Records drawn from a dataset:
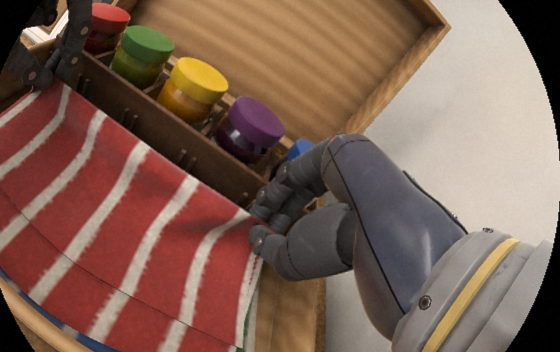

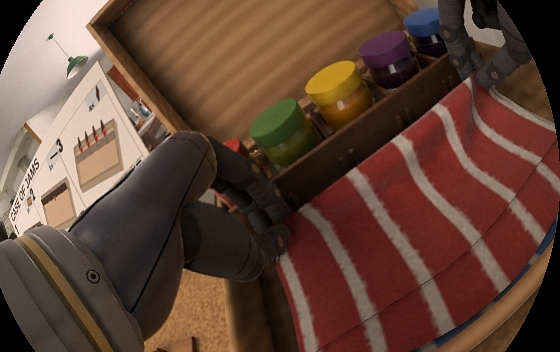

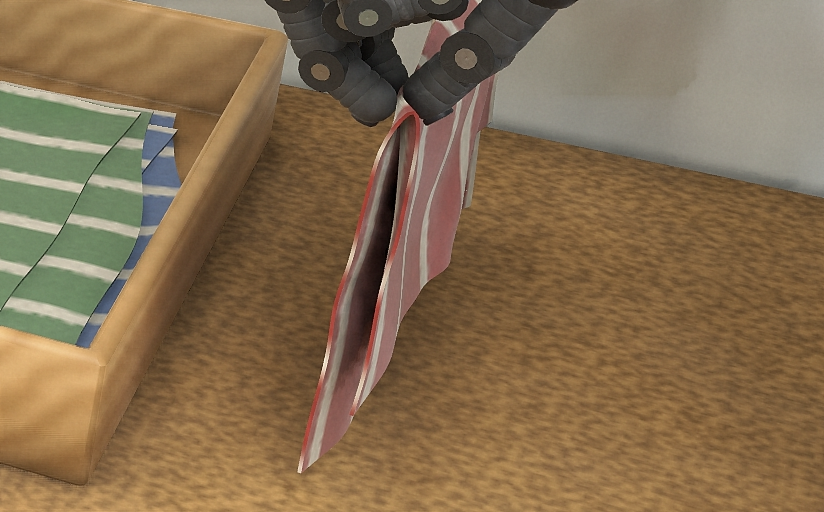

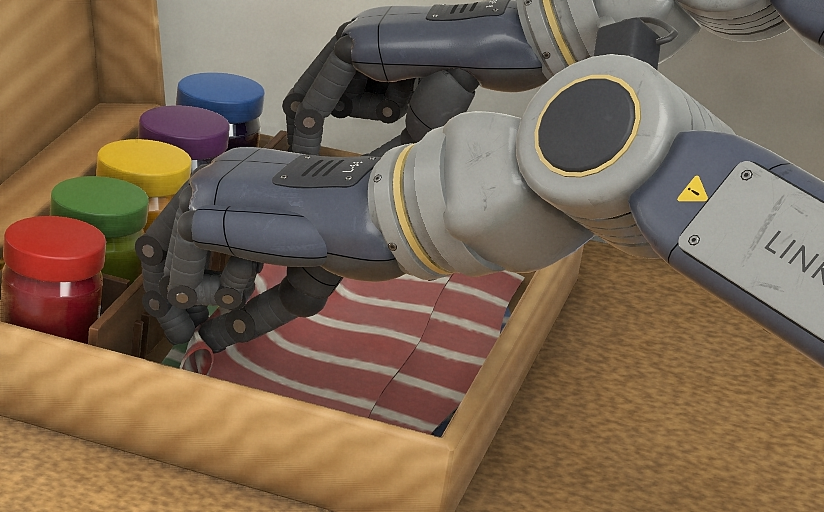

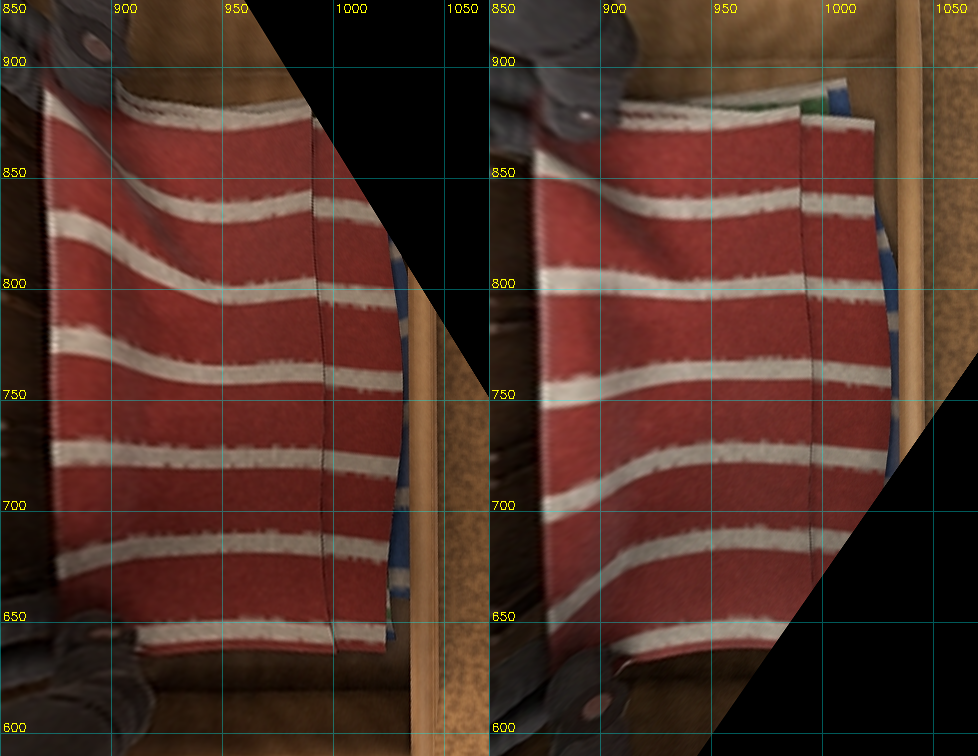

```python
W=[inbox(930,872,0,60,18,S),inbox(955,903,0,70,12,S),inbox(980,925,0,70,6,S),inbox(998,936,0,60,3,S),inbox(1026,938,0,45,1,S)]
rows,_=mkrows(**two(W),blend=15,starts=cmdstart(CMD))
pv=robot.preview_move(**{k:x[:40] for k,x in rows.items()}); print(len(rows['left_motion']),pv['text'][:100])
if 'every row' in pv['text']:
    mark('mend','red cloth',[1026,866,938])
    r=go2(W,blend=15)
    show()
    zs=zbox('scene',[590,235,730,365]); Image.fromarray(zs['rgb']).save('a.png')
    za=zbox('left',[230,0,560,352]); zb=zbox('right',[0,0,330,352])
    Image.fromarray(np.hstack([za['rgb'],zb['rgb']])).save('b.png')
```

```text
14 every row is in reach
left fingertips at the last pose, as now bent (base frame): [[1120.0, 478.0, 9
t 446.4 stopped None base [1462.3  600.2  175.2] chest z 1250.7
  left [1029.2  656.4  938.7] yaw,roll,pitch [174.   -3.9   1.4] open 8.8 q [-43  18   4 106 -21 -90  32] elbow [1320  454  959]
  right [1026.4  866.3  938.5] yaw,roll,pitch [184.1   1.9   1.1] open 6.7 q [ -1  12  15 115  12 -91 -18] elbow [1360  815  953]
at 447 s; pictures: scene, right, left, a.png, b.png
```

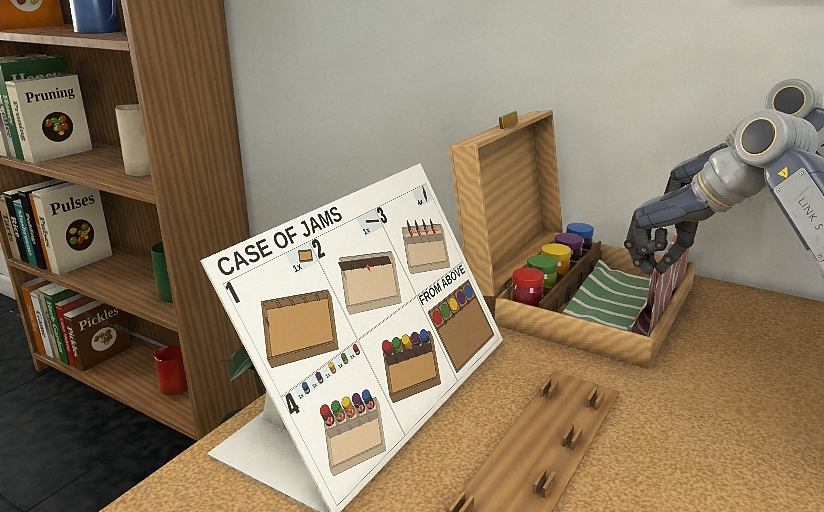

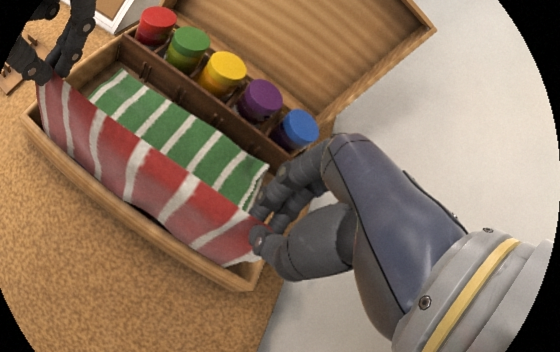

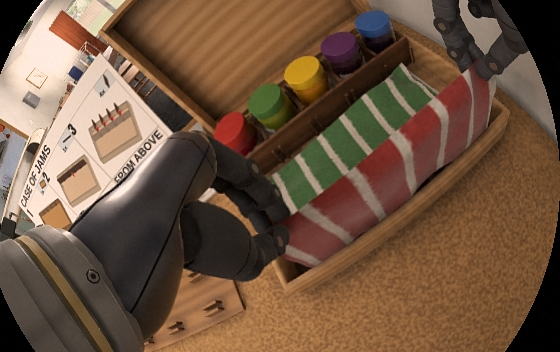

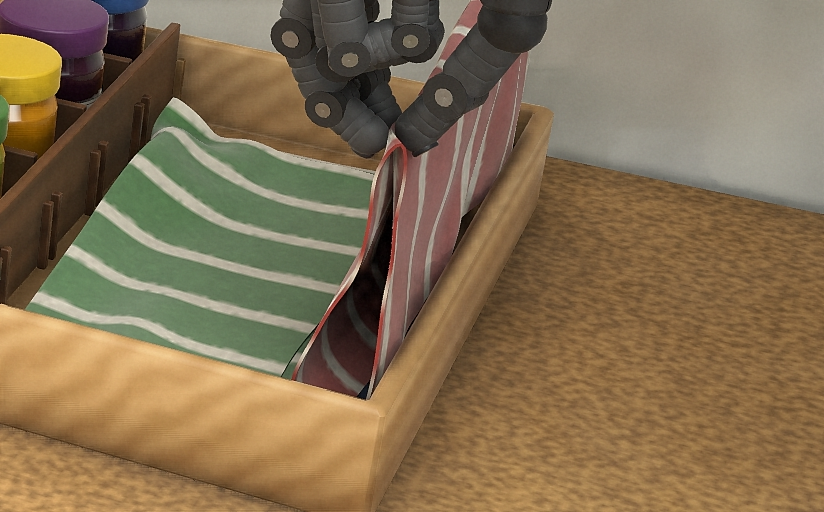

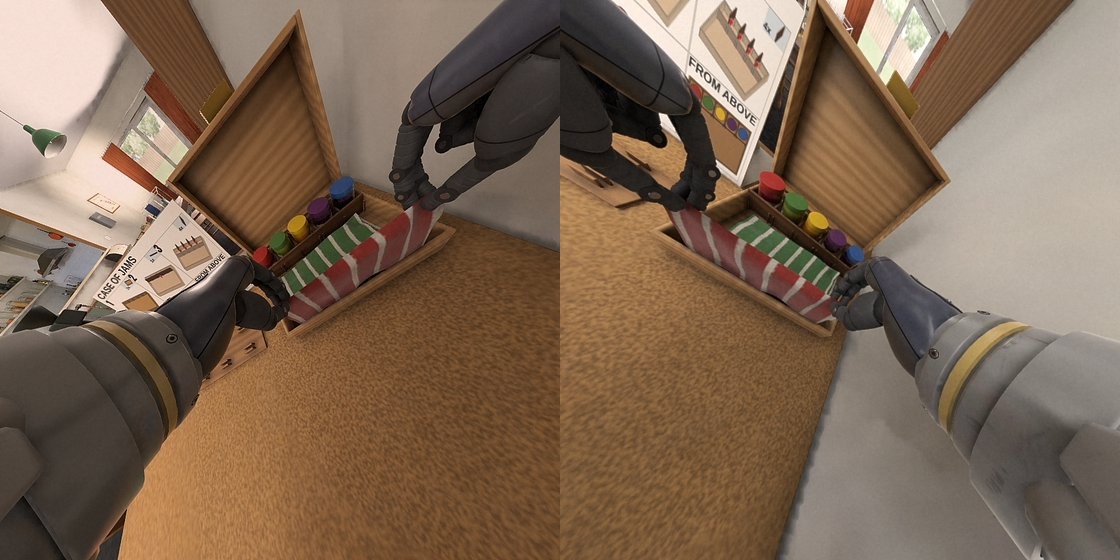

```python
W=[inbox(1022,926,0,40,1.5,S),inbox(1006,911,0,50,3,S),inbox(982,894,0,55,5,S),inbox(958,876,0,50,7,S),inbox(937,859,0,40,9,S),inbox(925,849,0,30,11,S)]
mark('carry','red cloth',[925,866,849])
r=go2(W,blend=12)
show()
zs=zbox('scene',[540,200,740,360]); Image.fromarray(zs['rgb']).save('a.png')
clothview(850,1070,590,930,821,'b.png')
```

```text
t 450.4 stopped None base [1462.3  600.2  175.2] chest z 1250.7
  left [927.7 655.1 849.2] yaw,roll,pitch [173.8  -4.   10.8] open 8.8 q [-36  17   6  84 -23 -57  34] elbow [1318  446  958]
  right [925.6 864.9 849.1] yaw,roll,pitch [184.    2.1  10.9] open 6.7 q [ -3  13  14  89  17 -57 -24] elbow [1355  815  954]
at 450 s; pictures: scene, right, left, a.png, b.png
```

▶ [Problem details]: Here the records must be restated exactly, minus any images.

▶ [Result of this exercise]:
```python
W=[inbox(930,872,0,60,18,S),inbox(955,903,0,70,12,S),inbox(980,925,0,70,6,S),inbox(998,936,0,60,3,S),inbox(1026,938,0,45,1,S)]
rows,_=mkrows(**two(W),blend=15,starts=cmdstart(CMD))
pv=robot.preview_move(**{k:x[:40] for k,x in rows.items()}); print(len(rows['left_motion']),pv['text'][:100])
if 'every row' in pv['text']:
    mark('mend','red cloth',[1026,866,938])
    r=go2(W,blend=15)
    show()
    zs=zbox('scene',[590,235,730,365]); Image.fromarray(zs['rgb']).save('a.png')
    za=zbox('left',[230,0,560,352]); zb=zbox('right',[0,0,330,352])
    Image.fromarray(np.hstack([za['rgb'],zb['rgb']])).save('b.png')
```

```text
14 every row is in reach
left fingertips at the last pose, as now bent (base frame): [[1120.0, 478.0, 9
t 446.4 stopped None base [1462.3  600.2  175.2] chest z 1250.7
  left [1029.2  656.4  938.7] yaw,roll,pitch [174.   -3.9   1.4] open 8.8 q [-43  18   4 106 -21 -90  32] elbow [1320  454  959]
  right [1026.4  866.3  938.5] yaw,roll,pitch [184.1   1.9   1.1] open 6.7 q [ -1  12  15 115  12 -91 -18] elbow [1360  815  953]
at 447 s; pictures: scene, right, left, a.png, b.png
```






```python
W=[inbox(1022,926,0,40,1.5,S),inbox(1006,911,0,50,3,S),inbox(982,894,0,55,5,S),inbox(958,876,0,50,7,S),inbox(937,859,0,40,9,S),inbox(925,849,0,30,11,S)]
mark('carry','red cloth',[925,866,849])
r=go2(W,blend=12)
show()
zs=zbox('scene',[540,200,740,360]); Image.fromarray(zs['rgb']).save('a.png')
clothview(850,1070,590,930,821,'b.png')
```

```text
t 450.4 stopped None base [1462.3  600.2  175.2] chest z 1250.7
  left [927.7 655.1 849.2] yaw,roll,pitch [173.8  -4.   10.8] open 8.8 q [-36  17   6  84 -23 -57  34] elbow [1318  446  958]
  right [925.6 864.9 849.1] yaw,roll,pitch [184.    2.1  10.9] open 6.7 q [ -3  13  14  89  17 -57 -24] elbow [1355  815  954]
at 450 s; pictures: scene, right, left, a.png, b.png
```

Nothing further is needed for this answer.